Se calzó un par de zapatillas de piel, y ya estaba lista. Se aproximó a la cama del sátrapa, se aclaró la garganta, y descorrió su cortina. Lo que menos deseaba en ese momento era sorprender sus intimidades.
—No quería despertarte de tu siesta, grandísimo sátrapa, por eso te pido perdón y me permito pedirte permiso para traerte el desayuno.
Cosgo abrió un ojo.
—Puedes ir. Pero asegúrate de comprobar que te lo den caliente, y no tibio como ayer.
—Lo haré, mi señor —le prometió humildemente.
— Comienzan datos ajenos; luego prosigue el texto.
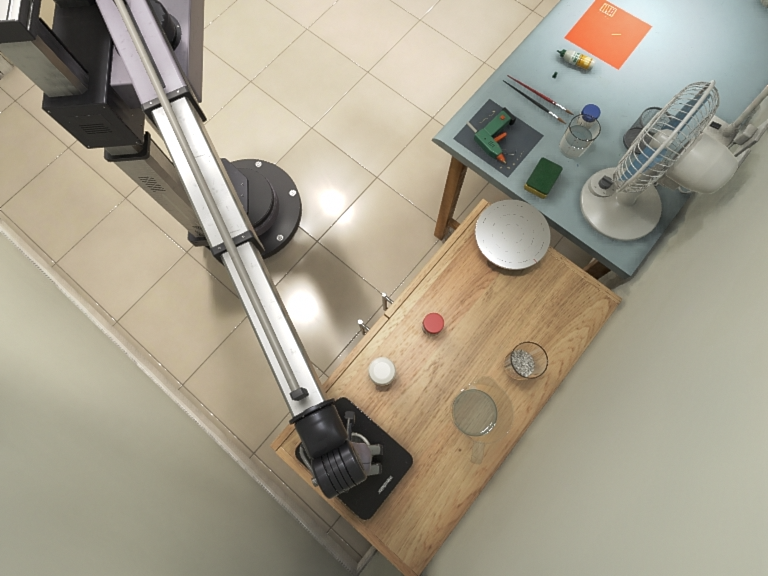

No creyó necesario recordarle que el día anterior, después de que le hubieran traído su desayuno, había seguido fumando un buen rato antes de tocarlo. Nunca tenía culpa de nada. Se puso un abrigo sobre los hombros y se marchó tranquilamente.
Esos momentos eran los únicos que podía robar para ella. Fuera de la vista del sátrapa, podía disfrutar de un momento de libertad, sin verse comprometida por ninguna de las expresiones de su rostro. Cuando se cruzaba con algún marinero, este solía mirarle fijamente la ceja, y hacía algún comentario a su espalda, pero ella lo dejaba correr.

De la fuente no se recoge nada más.